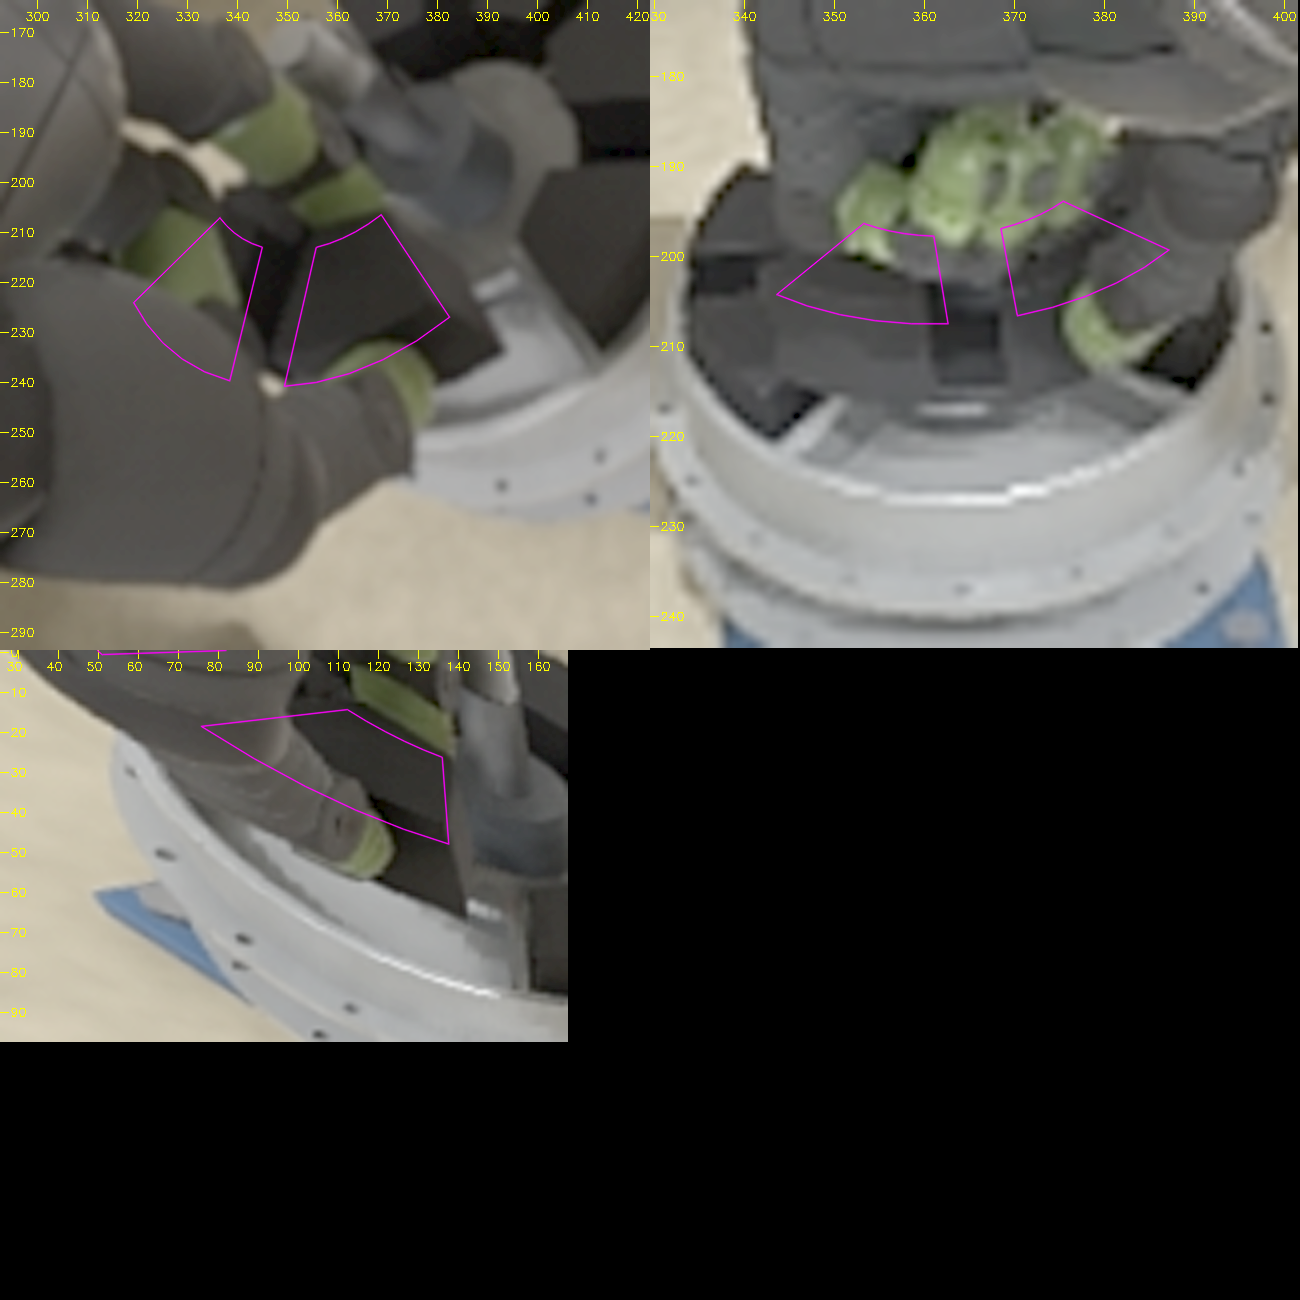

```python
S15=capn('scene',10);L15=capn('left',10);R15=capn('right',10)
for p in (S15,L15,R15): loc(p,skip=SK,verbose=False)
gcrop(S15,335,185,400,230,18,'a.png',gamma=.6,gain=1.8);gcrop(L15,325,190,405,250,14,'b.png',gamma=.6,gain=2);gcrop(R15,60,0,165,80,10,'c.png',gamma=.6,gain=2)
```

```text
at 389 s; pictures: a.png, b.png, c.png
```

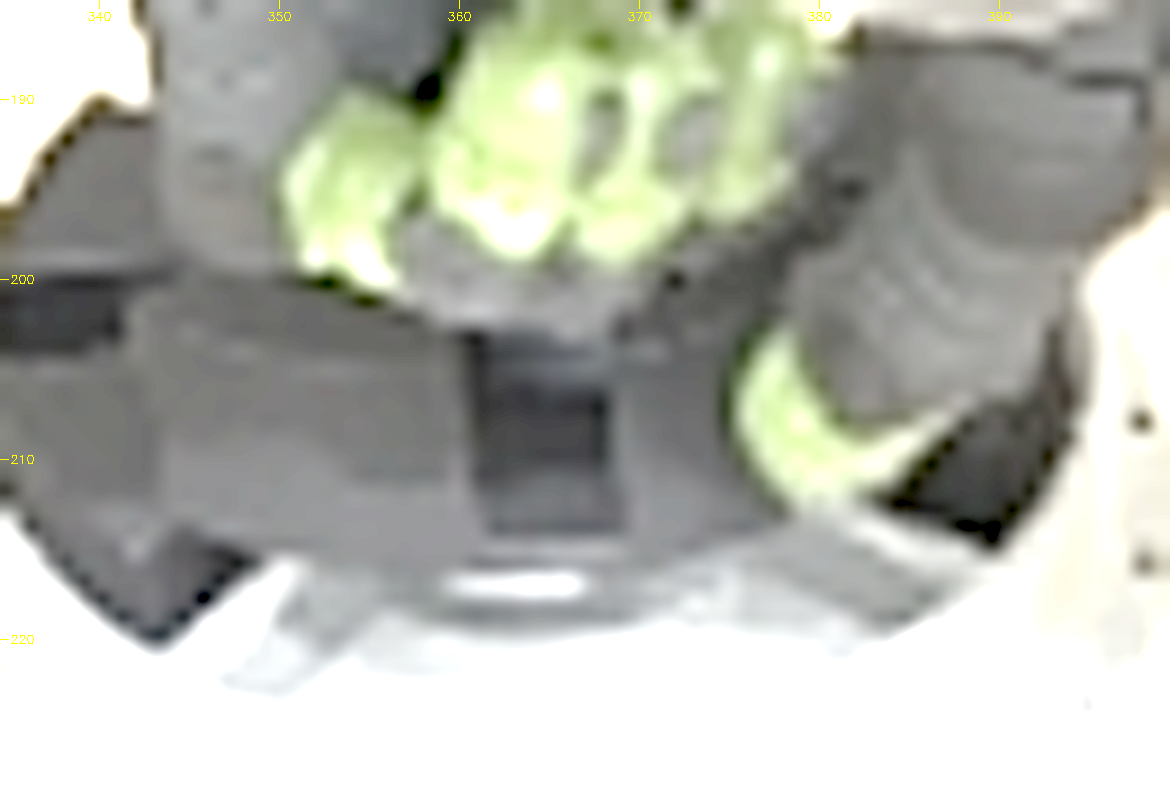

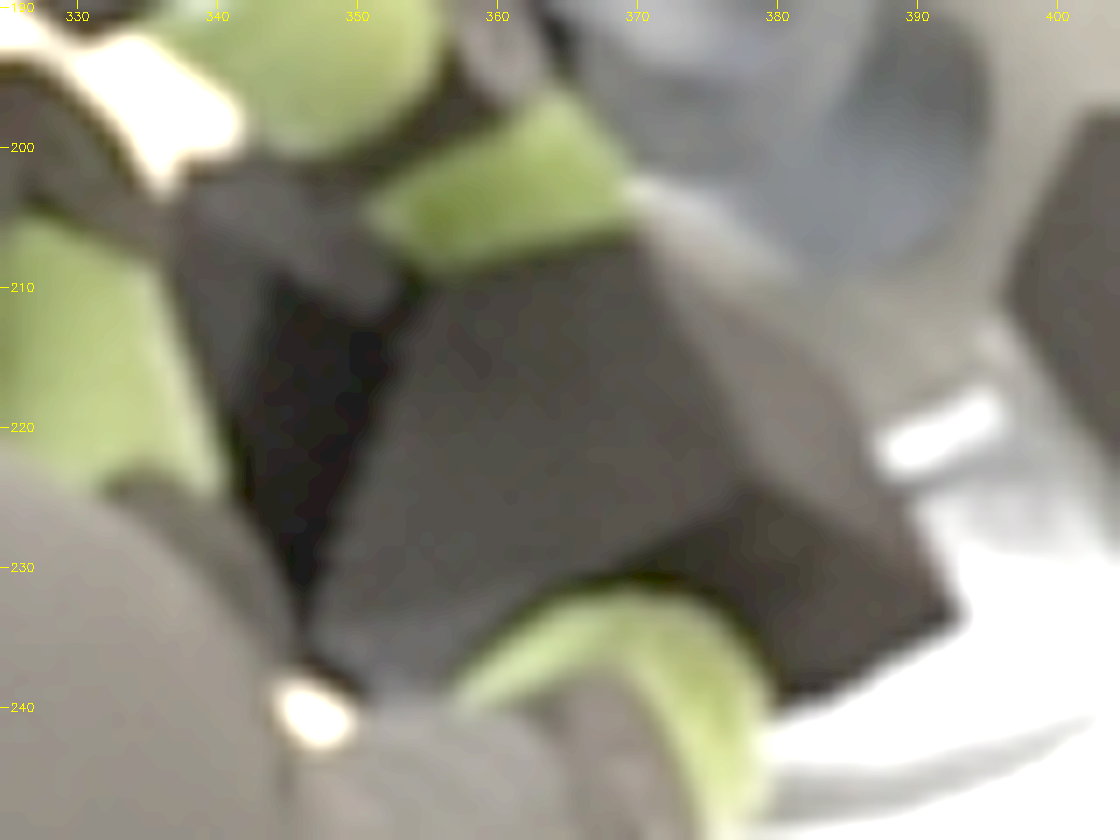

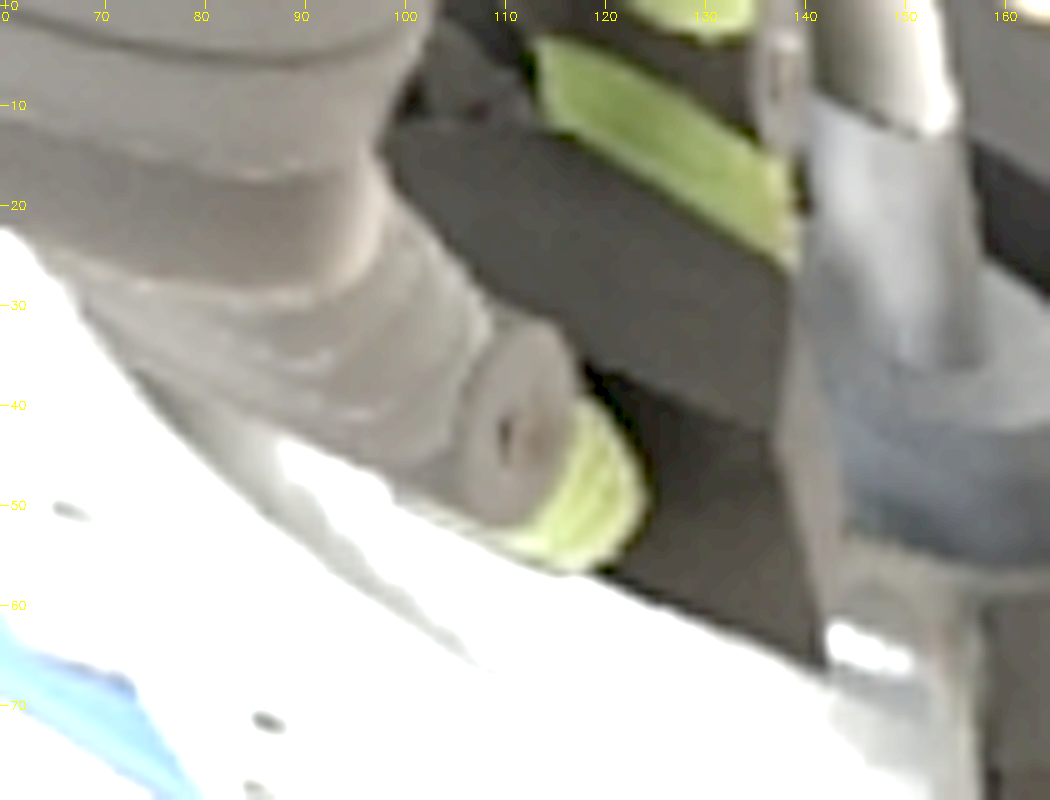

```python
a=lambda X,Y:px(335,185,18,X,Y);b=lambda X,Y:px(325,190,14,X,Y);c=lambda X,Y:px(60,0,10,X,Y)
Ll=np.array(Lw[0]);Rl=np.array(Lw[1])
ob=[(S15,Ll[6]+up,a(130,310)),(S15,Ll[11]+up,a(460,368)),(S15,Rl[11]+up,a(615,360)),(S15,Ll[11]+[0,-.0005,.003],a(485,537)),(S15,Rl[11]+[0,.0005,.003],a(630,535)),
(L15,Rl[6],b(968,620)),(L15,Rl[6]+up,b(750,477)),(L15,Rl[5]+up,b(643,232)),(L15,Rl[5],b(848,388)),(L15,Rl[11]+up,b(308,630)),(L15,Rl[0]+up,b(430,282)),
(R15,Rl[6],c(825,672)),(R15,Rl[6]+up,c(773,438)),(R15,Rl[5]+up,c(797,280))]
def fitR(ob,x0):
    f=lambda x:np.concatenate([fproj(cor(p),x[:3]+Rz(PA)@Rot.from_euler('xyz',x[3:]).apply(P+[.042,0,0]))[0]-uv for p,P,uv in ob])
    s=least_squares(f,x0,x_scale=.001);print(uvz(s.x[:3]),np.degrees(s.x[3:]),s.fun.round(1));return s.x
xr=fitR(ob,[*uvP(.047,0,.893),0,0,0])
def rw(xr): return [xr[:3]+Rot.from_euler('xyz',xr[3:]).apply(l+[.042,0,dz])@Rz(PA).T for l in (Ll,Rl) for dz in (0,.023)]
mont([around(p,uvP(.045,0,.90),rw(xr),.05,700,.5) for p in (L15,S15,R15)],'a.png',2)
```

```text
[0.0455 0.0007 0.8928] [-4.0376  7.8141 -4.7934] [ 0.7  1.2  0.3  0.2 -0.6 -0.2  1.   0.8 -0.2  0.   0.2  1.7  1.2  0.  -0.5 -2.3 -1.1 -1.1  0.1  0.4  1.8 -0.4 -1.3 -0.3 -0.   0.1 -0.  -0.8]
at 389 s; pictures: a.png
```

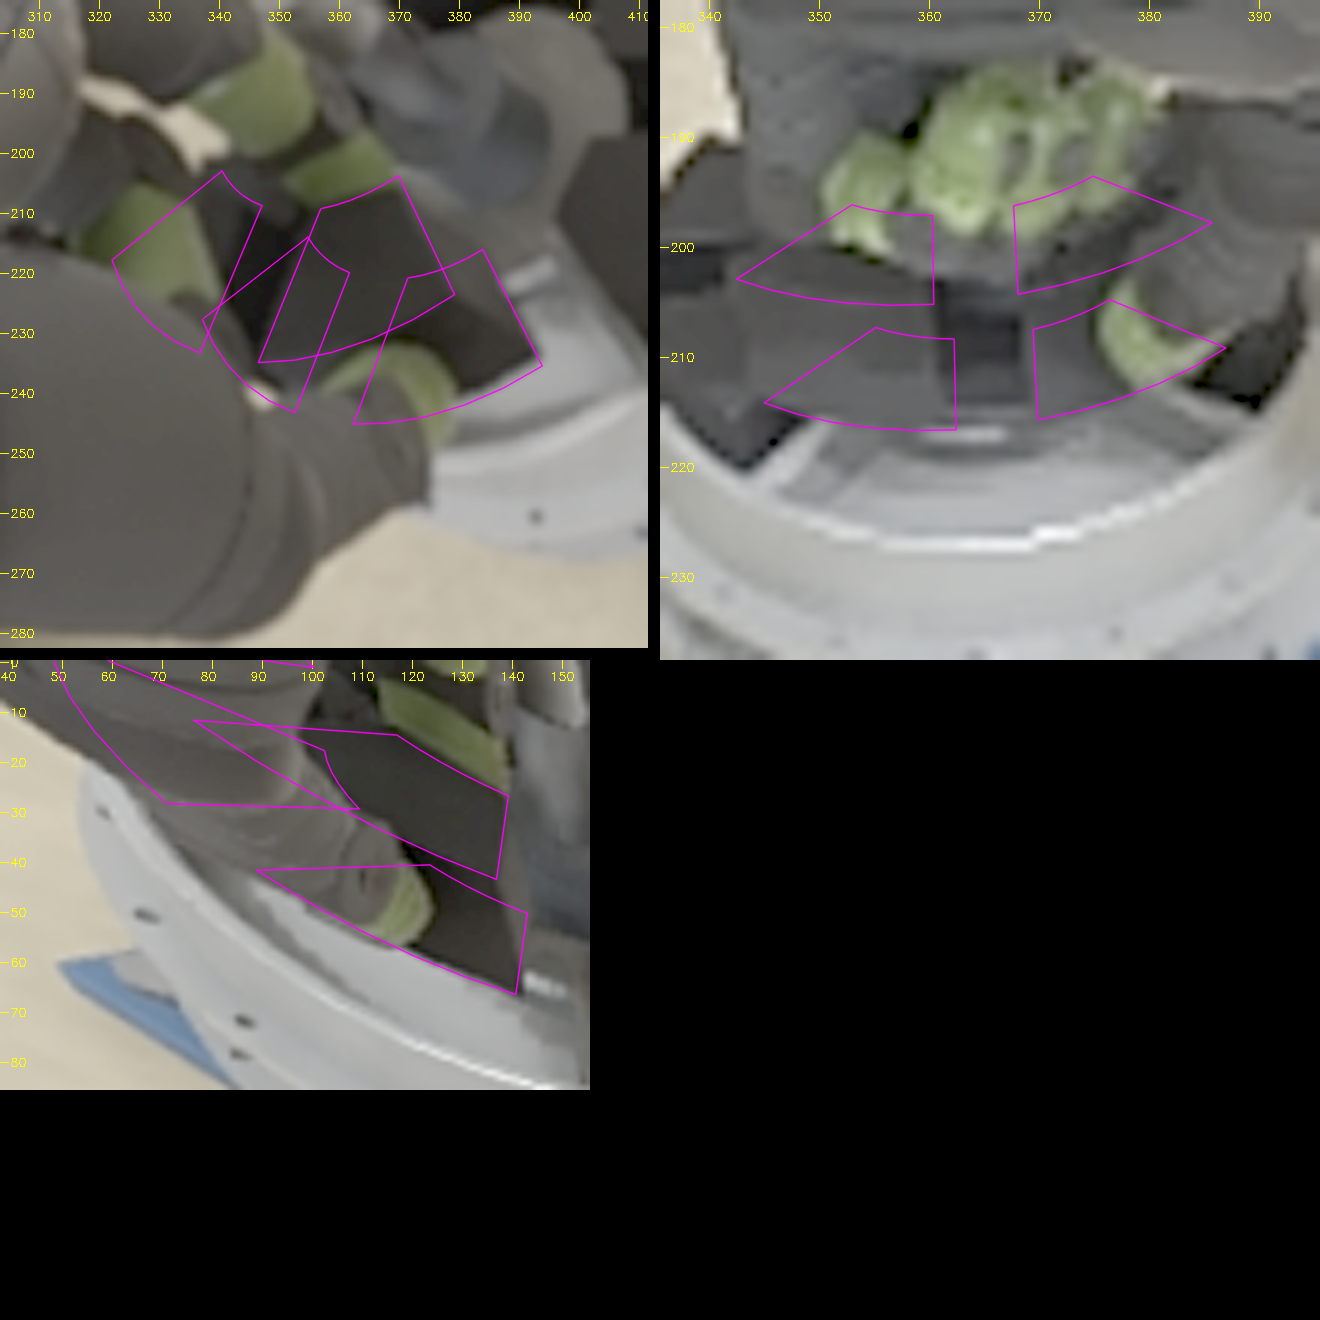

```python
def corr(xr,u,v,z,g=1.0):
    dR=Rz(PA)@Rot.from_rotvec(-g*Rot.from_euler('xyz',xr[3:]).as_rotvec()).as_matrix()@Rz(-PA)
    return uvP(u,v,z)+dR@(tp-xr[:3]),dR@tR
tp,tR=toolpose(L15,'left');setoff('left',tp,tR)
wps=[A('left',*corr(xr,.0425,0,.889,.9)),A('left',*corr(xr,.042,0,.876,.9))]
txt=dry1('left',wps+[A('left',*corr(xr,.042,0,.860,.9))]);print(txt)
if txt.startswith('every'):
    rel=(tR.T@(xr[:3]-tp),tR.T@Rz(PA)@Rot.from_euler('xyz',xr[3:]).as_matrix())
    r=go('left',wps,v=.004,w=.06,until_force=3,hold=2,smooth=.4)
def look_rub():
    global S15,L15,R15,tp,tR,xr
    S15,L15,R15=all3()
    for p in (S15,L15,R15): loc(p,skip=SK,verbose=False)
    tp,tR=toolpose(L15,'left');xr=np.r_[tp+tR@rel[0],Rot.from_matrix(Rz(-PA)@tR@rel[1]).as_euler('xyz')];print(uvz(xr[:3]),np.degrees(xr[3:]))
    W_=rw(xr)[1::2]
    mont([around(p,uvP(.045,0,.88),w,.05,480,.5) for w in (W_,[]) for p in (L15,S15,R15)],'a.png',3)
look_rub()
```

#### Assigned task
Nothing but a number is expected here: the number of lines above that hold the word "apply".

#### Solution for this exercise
2